Esta fina armadura de trama, “no mucho” en términos de la clase de acción a la que estamos cada vez más sometidos en el cine,

se transforma en una estructura profunda alrededor de la cual Varda pinta un retrato vívido y atrapante de la textura de la vida

diaria en la Francia moderna. A través de la gama de personas que la heroína de Varda, Mona, se encuentra en las últimas pocas

semanas de vida (gente de todas las clases: desde trabajadores extranjeros a antiguas familias de campesinos; desde mujeres y

hombres profesionales a vendedores, trabajadores de la construcción y camioneros; desde jóvenes en camino de empresarios a

marginales sociales de tordas las edades), y a través de la variedad de lugares a los que conduce el viaje de Mona (desde las

viviendas de inmigrantes árabes a una granja de cabras llevada adelante por jóvenes que dejaron la universidad; desde una

mansión abandonada del siglo XVII vuelta lugar de reunión por hippies drogones a una conferencia profesional en un rico hotel

suburbano), aprendemos una lección documental sobre la sociedad contemporánea mientras reflexionamos sobre nosotros y las

posturas culturales y subjetivas que nos moldean.
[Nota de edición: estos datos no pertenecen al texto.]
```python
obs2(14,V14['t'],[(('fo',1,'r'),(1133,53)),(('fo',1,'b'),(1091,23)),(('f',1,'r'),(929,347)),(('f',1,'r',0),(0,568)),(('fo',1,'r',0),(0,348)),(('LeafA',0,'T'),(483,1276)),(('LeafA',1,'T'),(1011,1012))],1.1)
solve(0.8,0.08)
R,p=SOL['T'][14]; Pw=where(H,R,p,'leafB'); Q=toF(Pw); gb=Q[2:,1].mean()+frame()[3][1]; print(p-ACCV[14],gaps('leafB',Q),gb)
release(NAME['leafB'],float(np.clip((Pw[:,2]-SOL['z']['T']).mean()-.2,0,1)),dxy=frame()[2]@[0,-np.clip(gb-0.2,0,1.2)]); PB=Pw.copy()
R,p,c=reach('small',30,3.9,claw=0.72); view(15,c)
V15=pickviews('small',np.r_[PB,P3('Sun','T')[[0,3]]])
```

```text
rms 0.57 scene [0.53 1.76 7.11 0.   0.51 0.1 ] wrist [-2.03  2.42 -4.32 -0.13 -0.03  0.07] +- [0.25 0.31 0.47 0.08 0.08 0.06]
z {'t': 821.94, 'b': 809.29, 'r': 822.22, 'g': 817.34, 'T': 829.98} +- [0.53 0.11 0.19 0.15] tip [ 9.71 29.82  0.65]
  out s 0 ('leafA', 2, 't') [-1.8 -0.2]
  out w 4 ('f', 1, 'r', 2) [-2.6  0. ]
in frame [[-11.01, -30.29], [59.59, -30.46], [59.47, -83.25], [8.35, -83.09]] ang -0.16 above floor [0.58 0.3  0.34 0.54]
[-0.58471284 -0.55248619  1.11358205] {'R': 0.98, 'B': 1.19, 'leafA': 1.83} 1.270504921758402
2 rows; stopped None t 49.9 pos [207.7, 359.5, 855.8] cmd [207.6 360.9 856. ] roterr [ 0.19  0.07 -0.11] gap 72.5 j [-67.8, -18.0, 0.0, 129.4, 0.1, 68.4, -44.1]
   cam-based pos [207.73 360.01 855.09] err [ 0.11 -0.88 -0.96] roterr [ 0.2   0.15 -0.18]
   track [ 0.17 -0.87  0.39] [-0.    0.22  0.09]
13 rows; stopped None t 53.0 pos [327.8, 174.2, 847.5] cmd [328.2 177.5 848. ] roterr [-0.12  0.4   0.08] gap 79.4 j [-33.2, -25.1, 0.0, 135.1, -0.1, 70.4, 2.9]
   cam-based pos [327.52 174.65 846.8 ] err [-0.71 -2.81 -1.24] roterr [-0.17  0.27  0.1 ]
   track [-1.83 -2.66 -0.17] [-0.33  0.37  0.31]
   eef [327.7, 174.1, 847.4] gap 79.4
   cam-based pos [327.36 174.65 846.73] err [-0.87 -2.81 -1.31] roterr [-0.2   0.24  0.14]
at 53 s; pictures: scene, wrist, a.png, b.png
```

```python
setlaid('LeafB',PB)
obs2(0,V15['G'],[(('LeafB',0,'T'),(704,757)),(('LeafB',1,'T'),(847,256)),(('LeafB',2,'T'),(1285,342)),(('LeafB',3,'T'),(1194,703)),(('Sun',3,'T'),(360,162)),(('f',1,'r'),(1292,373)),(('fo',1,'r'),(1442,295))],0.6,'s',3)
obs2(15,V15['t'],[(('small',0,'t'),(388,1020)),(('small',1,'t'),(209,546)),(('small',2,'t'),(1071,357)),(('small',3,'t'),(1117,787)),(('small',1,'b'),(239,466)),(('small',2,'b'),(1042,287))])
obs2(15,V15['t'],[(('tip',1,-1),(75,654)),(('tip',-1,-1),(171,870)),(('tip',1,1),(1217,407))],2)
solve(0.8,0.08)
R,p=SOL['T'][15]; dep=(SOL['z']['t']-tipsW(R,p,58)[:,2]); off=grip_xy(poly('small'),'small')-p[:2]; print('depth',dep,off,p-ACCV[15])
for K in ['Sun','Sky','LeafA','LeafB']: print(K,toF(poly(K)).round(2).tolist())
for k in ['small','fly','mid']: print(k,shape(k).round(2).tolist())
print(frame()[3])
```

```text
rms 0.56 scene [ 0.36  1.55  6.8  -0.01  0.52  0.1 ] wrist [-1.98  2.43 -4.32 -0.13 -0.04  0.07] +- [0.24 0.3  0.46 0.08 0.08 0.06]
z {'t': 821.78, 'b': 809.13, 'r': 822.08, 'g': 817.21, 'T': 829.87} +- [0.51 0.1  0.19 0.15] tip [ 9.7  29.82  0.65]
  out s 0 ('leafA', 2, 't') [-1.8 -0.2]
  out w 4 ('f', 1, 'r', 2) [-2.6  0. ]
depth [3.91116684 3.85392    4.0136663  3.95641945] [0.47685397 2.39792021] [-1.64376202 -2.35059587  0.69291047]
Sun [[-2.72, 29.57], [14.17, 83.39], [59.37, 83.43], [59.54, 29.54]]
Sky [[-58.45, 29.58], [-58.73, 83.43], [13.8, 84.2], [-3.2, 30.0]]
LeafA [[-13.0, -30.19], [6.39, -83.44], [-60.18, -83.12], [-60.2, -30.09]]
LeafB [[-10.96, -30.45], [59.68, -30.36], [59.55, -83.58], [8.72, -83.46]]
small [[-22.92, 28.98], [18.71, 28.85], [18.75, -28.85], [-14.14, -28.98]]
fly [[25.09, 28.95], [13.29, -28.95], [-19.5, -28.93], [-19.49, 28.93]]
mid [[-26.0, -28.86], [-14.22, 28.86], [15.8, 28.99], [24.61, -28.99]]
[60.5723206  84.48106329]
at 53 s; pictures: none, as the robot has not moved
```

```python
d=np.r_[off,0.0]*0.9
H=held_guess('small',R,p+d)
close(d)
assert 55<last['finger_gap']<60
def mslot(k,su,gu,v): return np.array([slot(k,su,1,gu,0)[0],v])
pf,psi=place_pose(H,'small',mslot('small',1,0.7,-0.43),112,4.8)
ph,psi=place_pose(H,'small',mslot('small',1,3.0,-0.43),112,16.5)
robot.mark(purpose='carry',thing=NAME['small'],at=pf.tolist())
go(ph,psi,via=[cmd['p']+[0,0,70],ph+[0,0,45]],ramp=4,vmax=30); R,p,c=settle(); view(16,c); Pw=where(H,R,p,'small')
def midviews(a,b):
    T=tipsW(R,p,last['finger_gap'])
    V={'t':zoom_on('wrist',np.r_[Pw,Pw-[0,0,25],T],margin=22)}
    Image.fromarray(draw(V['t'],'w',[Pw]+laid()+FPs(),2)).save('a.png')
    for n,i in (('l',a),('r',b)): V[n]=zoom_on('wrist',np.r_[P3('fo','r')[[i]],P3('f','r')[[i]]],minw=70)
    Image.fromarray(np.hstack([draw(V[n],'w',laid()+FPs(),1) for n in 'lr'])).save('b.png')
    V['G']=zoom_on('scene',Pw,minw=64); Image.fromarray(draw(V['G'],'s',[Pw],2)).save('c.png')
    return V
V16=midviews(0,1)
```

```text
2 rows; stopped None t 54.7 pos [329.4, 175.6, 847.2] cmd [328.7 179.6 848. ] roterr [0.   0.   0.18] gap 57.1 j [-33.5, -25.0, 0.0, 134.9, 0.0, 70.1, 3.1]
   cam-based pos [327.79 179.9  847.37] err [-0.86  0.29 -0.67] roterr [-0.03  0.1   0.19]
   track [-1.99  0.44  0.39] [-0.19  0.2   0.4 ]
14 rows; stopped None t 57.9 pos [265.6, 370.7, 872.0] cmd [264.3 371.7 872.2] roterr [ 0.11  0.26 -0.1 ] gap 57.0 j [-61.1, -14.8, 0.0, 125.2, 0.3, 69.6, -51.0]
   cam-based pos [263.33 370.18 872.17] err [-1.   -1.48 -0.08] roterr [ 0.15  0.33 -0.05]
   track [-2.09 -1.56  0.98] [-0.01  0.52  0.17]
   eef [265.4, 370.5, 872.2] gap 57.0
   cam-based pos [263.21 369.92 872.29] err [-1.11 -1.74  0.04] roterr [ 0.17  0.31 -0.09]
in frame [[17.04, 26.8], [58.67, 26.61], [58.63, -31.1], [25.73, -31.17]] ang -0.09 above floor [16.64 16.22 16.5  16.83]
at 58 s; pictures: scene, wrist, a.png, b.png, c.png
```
Pero Varda no se contenta con simplemente presentarnos un mundo digerido. Directamente relacionada con la atención específica

al detalle local en cada uno de los encuentros de Mona está la demanda implícita de nuestras opiniones como espectadores. Y, a

través de la brillante mezcla de documental y ficción de Varda, nuestros propios pensamientos y sugestiones parecen ser tratados

como si nosotros también fuéramos participantes del mundo de Mona. (Esta estrategia de entretejer eventos y lugares “reales” con

ficciones construidas tanto a nivel de personajes como de trama ha sido el trabajo central desde su primer film, La Pointe Courte

(1954) que literalmente inauguró la Nueva Ola Francesa antecediendo las obras de Jean-Luc Godard Sin aliento y Los 400 golpes

de François Truffaut -ambas de 1959- por varios años.) Cada “testigo” que recuerda a Mona tiene una historia que contar, pero la

línea entre los verdaderos franceses y los actores interpretando personajes es siempre ambigua. Mona misma está basada en una

joven vagabunda a quien Varda conoció en la ruta (quien incluso tiene un pequeño rol en la película), mientras muchas de las

experiencias de Mona son evidencia de la maestría inventiva de Varda. Aunque Varda es siempre consciente del precario equilibrio

entre hecho y ficción en un medio que solo puede existir por virtud de la imaginación del espectador. Desde su voz en off dirigida al

espectador (que establece los parámetros para investigar la vida de Mona) a la afirmación de su mano escritora en los créditos al

inicio del film (Cinécrit par Agnès Varda), la directora deja claro que mientras que lo que vemos parece realidad, nuestro

compromiso con la obra requiere, como en todo trabajo artístico, nuestra capacidad imaginativa y nuestro respeto. Y mientras el

largometraje tiene la casual cualidad de película documental de viaje o de un retrato apenas esbozado, nos provee de muchas

oportunidades para la reflexión. Por esta razón, en este film complejo, inquietante e inexplicable hay momentos de pura gracia,

deslumbrantes e inesperados instantes de lo sublime que hace que Sin techo ni ley, más que una invitación cínica a la

automarginación, sea una celebración whitmaniana de lo humano.